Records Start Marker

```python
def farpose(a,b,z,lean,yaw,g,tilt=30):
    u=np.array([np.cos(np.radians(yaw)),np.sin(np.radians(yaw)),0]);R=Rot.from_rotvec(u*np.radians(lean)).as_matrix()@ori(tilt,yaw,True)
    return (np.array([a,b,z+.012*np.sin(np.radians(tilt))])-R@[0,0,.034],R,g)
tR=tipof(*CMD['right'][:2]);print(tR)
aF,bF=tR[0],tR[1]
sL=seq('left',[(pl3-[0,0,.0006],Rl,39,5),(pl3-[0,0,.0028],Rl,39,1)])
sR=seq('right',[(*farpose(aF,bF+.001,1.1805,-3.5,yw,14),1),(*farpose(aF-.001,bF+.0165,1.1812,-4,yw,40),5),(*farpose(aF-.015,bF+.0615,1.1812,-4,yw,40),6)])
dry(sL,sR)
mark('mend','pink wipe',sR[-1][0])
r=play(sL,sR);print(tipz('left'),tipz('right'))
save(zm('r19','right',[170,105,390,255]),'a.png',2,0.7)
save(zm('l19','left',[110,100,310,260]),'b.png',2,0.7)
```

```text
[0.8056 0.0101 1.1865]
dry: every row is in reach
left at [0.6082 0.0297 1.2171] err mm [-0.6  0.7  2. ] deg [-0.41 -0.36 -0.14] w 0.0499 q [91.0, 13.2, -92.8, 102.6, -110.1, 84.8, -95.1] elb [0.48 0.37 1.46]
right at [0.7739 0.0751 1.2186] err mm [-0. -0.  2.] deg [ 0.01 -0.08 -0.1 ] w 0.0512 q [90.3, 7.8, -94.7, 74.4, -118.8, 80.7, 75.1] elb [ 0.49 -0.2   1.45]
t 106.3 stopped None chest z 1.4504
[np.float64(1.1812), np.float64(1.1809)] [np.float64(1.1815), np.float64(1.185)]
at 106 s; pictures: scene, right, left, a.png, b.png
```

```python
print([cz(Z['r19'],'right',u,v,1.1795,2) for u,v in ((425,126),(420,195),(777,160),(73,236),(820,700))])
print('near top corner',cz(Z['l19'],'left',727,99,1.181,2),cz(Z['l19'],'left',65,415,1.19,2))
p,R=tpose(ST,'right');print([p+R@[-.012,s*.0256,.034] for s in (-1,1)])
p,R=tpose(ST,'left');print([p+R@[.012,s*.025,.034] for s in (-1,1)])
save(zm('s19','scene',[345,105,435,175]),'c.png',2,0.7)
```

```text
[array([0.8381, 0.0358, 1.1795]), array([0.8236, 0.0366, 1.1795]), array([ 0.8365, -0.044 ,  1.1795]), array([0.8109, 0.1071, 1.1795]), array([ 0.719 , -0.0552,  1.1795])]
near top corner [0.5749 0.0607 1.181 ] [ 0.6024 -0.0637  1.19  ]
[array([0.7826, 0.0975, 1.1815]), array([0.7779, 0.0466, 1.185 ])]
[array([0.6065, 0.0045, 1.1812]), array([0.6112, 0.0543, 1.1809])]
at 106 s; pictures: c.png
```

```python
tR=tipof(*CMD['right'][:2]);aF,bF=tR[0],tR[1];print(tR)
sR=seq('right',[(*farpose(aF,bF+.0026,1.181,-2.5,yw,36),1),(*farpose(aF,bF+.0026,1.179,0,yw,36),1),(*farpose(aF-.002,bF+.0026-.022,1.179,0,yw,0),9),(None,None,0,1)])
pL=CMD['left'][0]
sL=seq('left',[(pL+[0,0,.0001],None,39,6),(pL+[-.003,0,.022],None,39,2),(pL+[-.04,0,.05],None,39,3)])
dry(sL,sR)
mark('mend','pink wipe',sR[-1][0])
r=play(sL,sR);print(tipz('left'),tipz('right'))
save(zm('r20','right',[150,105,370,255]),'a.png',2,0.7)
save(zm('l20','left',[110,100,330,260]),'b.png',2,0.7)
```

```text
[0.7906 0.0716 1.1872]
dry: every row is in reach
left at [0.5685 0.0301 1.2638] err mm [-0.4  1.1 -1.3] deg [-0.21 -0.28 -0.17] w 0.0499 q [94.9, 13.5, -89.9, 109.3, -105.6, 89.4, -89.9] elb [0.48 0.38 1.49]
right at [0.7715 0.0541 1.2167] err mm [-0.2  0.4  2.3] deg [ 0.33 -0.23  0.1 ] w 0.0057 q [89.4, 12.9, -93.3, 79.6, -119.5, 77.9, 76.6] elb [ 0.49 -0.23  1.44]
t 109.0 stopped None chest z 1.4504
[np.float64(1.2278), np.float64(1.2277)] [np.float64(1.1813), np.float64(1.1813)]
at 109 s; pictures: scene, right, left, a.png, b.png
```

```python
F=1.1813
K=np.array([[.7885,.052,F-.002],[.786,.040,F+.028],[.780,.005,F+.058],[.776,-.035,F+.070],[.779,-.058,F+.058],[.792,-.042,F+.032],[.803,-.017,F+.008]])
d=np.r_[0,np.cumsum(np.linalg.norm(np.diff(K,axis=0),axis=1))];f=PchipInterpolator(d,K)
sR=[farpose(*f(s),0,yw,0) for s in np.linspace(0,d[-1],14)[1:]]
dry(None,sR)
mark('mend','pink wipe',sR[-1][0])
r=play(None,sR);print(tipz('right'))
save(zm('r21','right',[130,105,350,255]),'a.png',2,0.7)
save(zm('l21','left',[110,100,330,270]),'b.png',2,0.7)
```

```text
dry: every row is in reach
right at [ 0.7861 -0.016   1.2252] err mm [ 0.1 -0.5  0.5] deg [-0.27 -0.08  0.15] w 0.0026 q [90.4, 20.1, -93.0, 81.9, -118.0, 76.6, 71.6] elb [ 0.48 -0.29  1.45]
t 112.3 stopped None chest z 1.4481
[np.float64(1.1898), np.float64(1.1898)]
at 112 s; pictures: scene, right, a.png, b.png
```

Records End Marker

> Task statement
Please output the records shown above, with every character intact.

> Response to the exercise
```python
def farpose(a,b,z,lean,yaw,g,tilt=30):
    u=np.array([np.cos(np.radians(yaw)),np.sin(np.radians(yaw)),0]);R=Rot.from_rotvec(u*np.radians(lean)).as_matrix()@ori(tilt,yaw,True)
    return (np.array([a,b,z+.012*np.sin(np.radians(tilt))])-R@[0,0,.034],R,g)
tR=tipof(*CMD['right'][:2]);print(tR)
aF,bF=tR[0],tR[1]
sL=seq('left',[(pl3-[0,0,.0006],Rl,39,5),(pl3-[0,0,.0028],Rl,39,1)])
sR=seq('right',[(*farpose(aF,bF+.001,1.1805,-3.5,yw,14),1),(*farpose(aF-.001,bF+.0165,1.1812,-4,yw,40),5),(*farpose(aF-.015,bF+.0615,1.1812,-4,yw,40),6)])
dry(sL,sR)
mark('mend','pink wipe',sR[-1][0])
r=play(sL,sR);print(tipz('left'),tipz('right'))
save(zm('r19','right',[170,105,390,255]),'a.png',2,0.7)
save(zm('l19','left',[110,100,310,260]),'b.png',2,0.7)
```

```text
[0.8056 0.0101 1.1865]
dry: every row is in reach
left at [0.6082 0.0297 1.2171] err mm [-0.6  0.7  2. ] deg [-0.41 -0.36 -0.14] w 0.0499 q [91.0, 13.2, -92.8, 102.6, -110.1, 84.8, -95.1] elb [0.48 0.37 1.46]
right at [0.7739 0.0751 1.2186] err mm [-0. -0.  2.] deg [ 0.01 -0.08 -0.1 ] w 0.0512 q [90.3, 7.8, -94.7, 74.4, -118.8, 80.7, 75.1] elb [ 0.49 -0.2   1.45]
t 106.3 stopped None chest z 1.4504
[np.float64(1.1812), np.float64(1.1809)] [np.float64(1.1815), np.float64(1.185)]
at 106 s; pictures: scene, right, left, a.png, b.png
```

```python
print([cz(Z['r19'],'right',u,v,1.1795,2) for u,v in ((425,126),(420,195),(777,160),(73,236),(820,700))])
print('near top corner',cz(Z['l19'],'left',727,99,1.181,2),cz(Z['l19'],'left',65,415,1.19,2))
p,R=tpose(ST,'right');print([p+R@[-.012,s*.0256,.034] for s in (-1,1)])
p,R=tpose(ST,'left');print([p+R@[.012,s*.025,.034] for s in (-1,1)])
save(zm('s19','scene',[345,105,435,175]),'c.png',2,0.7)
```

```text
[array([0.8381, 0.0358, 1.1795]), array([0.8236, 0.0366, 1.1795]), array([ 0.8365, -0.044 ,  1.1795]), array([0.8109, 0.1071, 1.1795]), array([ 0.719 , -0.0552,  1.1795])]
near top corner [0.5749 0.0607 1.181 ] [ 0.6024 -0.0637  1.19  ]
[array([0.7826, 0.0975, 1.1815]), array([0.7779, 0.0466, 1.185 ])]
[array([0.6065, 0.0045, 1.1812]), array([0.6112, 0.0543, 1.1809])]
at 106 s; pictures: c.png
```

```python
tR=tipof(*CMD['right'][:2]);aF,bF=tR[0],tR[1];print(tR)
sR=seq('right',[(*farpose(aF,bF+.0026,1.181,-2.5,yw,36),1),(*farpose(aF,bF+.0026,1.179,0,yw,36),1),(*farpose(aF-.002,bF+.0026-.022,1.179,0,yw,0),9),(None,None,0,1)])
pL=CMD['left'][0]
sL=seq('left',[(pL+[0,0,.0001],None,39,6),(pL+[-.003,0,.022],None,39,2),(pL+[-.04,0,.05],None,39,3)])
dry(sL,sR)
mark('mend','pink wipe',sR[-1][0])
r=play(sL,sR);print(tipz('left'),tipz('right'))
save(zm('r20','right',[150,105,370,255]),'a.png',2,0.7)
save(zm('l20','left',[110,100,330,260]),'b.png',2,0.7)
```

```text
[0.7906 0.0716 1.1872]
dry: every row is in reach
left at [0.5685 0.0301 1.2638] err mm [-0.4  1.1 -1.3] deg [-0.21 -0.28 -0.17] w 0.0499 q [94.9, 13.5, -89.9, 109.3, -105.6, 89.4, -89.9] elb [0.48 0.38 1.49]
right at [0.7715 0.0541 1.2167] err mm [-0.2  0.4  2.3] deg [ 0.33 -0.23  0.1 ] w 0.0057 q [89.4, 12.9, -93.3, 79.6, -119.5, 77.9, 76.6] elb [ 0.49 -0.23  1.44]
t 109.0 stopped None chest z 1.4504
[np.float64(1.2278), np.float64(1.2277)] [np.float64(1.1813), np.float64(1.1813)]
at 109 s; pictures: scene, right, left, a.png, b.png
```

```python
F=1.1813
K=np.array([[.7885,.052,F-.002],[.786,.040,F+.028],[.780,.005,F+.058],[.776,-.035,F+.070],[.779,-.058,F+.058],[.792,-.042,F+.032],[.803,-.017,F+.008]])
d=np.r_[0,np.cumsum(np.linalg.norm(np.diff(K,axis=0),axis=1))];f=PchipInterpolator(d,K)
sR=[farpose(*f(s),0,yw,0) for s in np.linspace(0,d[-1],14)[1:]]
dry(None,sR)
mark('mend','pink wipe',sR[-1][0])
r=play(None,sR);print(tipz('right'))
save(zm('r21','right',[130,105,350,255]),'a.png',2,0.7)
save(zm('l21','left',[110,100,330,270]),'b.png',2,0.7)
```

```text
dry: every row is in reach
right at [ 0.7861 -0.016   1.2252] err mm [ 0.1 -0.5  0.5] deg [-0.27 -0.08  0.15] w 0.0026 q [90.4, 20.1, -93.0, 81.9, -118.0, 76.6, 71.6] elb [ 0.48 -0.29  1.45]
t 112.3 stopped None chest z 1.4481
[np.float64(1.1898), np.float64(1.1898)]
at 112 s; pictures: scene, right, a.png, b.png
```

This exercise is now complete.